Der Cañon del Sabino ist einer der wenigen Orte in Lateinamerika, in denen der große, grüne Papagei, eine vom Aussterben bedrohte Art, überlebt hat. Hier im Biosphärenreservat Cuicatlán, im Norden des mexikanischen Bundesstaates Oaxaca, ist er besonders vor den Menschen sicher. Der Canyon ist noch in keinem Reiseführer beschrieben. Das Gelände ist derart unzugänglich, dass Besucher erst nach einer anstrengenden Bergtour zu den Rändern über der Schlucht gelangen.
„Der Cañon del Sabino ist sehr gut erhalten“, schrieb die Biologin Amaría del Coro Arizmendi Arriaga 2007, als die Wissenschaft auf die Guacamayas aufmerksam wurde. „Hier können die Voraussetzungen aufrechterhalten werden, damit der Guacamaya weiterhin die Felswände für die Nester nutzt.“
Zu den Nisthöhlen in den Felswänden vorzudringen, wäre selbst für professionelle Bergsteiger eine Herausforderung. Außerdem haben sich die Einwohner aus den Ortschaften nahe des Canyons dem Schutz der Natur und vor allem der Guacamayas verschrieben. Bei den Indios handelt es sich um Mixteken und Mazateken aus Santa María Tecomavaca und benachbarten Orten. „Tierhandel gibt es hier nicht“, sagt Alfredo Ferrer, der verantwortliche Parkführer von Tecomavaca. „Wir wollen sie hier haben.“
„Schon für unsere Vorfahren waren die Guacamayas sehr wichtig“, beschreibt Alfredo die besondere Beziehung der Ureinwohner zu den grünen Aras, deren Federkleid auch blaue, gelbe und am Schwanz rote Federn aufweist. „Früher galten sie unseren Leuten als Götterboten, die den Menschen bei Problemen helfen sollten, etwa wenn die Kinder nicht sprechen oder nicht essen wollten.“
Die Ara-Kommune über dem Sabino-Fluss besteht aus 60 Paaren. Jeden Sommer kommen ein paar Junge hinzu. „Im März ist Paarungszeit“, erklärt Alfredo. Die Weibchen legen ein bis zwei Eier und brüten sie in ihren Höhlennestern aus, in die sie jedes Jahr zurückkehren. Dann sind die Männchen für die Beschaffung der Nahrung zuständig. Sie finden sie in den bis zu acht Meter hohen Orgelpfeifenkakteen, aufgelockerten Niedriglaubwäldern oberhalb des Canyons und an den Hängen und in den Schluchten des Gebirges Sierra Madre Oriental.

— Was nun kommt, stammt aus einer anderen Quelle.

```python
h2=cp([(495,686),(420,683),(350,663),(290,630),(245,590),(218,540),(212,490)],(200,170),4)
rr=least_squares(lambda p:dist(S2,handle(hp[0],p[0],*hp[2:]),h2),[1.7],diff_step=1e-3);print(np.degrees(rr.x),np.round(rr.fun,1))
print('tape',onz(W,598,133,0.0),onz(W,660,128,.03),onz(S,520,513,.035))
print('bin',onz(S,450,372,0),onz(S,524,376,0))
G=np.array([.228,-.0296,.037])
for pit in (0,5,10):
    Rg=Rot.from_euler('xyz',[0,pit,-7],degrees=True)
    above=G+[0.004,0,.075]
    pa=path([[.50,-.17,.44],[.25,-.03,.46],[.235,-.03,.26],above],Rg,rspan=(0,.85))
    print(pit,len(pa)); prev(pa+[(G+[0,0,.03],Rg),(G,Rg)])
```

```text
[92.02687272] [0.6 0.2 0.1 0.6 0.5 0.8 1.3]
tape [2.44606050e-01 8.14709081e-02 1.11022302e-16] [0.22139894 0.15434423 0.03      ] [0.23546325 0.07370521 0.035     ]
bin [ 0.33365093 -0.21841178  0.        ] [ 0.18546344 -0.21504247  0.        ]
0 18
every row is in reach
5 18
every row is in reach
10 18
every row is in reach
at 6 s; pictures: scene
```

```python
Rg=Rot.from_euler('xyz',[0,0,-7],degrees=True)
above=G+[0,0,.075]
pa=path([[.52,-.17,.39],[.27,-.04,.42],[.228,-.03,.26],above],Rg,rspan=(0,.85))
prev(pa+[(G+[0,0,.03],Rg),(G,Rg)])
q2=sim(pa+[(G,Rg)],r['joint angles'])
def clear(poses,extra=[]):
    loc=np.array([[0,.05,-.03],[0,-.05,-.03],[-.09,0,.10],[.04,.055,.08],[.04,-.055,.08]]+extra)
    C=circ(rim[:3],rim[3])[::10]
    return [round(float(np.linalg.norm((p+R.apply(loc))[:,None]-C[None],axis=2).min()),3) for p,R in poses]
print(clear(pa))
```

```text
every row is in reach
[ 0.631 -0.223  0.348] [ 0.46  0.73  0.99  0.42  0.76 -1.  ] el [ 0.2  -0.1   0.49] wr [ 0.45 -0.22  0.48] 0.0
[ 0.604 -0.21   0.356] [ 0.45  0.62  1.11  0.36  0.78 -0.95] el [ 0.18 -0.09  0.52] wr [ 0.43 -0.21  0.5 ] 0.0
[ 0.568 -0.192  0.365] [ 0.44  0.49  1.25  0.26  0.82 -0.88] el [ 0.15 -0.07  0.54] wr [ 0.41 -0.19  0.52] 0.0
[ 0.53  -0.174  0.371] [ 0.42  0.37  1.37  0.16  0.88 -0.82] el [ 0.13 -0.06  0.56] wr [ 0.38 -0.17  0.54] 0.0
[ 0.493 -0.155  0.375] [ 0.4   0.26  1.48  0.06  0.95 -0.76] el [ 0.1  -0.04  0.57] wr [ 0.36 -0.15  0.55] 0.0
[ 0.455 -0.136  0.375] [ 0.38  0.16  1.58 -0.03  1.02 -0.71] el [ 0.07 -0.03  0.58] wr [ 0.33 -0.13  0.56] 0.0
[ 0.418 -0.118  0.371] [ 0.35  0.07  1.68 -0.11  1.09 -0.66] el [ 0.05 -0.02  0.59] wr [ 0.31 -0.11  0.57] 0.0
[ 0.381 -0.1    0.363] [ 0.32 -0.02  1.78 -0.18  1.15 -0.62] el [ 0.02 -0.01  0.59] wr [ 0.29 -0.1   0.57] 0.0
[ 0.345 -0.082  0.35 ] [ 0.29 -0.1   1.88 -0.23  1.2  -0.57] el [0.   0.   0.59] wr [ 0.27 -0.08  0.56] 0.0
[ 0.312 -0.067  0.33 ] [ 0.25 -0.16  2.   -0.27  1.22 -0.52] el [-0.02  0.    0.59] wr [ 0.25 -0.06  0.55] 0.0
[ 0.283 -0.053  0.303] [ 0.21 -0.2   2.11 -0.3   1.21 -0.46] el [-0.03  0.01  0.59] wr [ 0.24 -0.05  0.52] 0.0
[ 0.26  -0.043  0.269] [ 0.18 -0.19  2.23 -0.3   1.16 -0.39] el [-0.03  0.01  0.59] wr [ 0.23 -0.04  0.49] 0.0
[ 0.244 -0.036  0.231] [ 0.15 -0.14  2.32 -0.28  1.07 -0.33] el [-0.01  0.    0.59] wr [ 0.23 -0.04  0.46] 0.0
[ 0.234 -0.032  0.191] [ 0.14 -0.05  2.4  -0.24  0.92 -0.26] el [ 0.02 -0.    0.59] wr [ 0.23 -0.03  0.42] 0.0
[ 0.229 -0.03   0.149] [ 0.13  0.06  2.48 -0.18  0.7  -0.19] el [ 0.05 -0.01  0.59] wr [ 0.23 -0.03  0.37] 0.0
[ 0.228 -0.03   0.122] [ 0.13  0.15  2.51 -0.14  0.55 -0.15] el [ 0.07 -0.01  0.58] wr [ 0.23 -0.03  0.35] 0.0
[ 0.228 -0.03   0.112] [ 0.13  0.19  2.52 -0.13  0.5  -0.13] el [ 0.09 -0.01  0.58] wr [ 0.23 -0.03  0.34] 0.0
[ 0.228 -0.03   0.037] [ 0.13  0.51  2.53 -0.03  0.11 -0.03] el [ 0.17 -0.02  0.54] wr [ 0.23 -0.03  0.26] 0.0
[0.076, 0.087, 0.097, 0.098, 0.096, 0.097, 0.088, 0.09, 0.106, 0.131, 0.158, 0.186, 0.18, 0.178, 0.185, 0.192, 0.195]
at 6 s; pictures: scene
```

Ab September und im Oktober erhalten die Jungen Flugunterricht. Ihre Flugkünste zeigen sie in Dreierformationen. Das Kreischen der Eltern kündigt die Flüge an. Und auch während des Fluges wird ordentlich Lärm gemacht. Pro Paar kommt nach Beobachtung des Parkführers nur ein Jungvogel durch. Ihre Feinde sind Adler, Geier, Sperber, aber auch Bienenvölker, die die Nester der Aras in Beschlag nehmen. Die Kolonie ist in den vergangenen Jahren nicht gewachsen. Sie ist aber auch nicht kleiner geworden. Alfredo schätzt, dass pro Jahr nur zehn Paare ein Junges aufziehen.
Die wegen des langen Schwanzes bis zu 80 Zentimeter langen Vögel sind aus vielen Gebieten Lateinamerikas verschwunden. Ein Grund ist nach Angaben der Umweltschutzorganisation WWF, dass ihr Lebensraum immer kleiner wird. Die Zerstörung der Tropenwälder lässt auch die Zahl der Nistplätze sinken. Ein anderer Grund sei der verbotene Handel mit den Tieren. Weltweit gebe es nur noch 10 000 bis 20 000 Exemplare.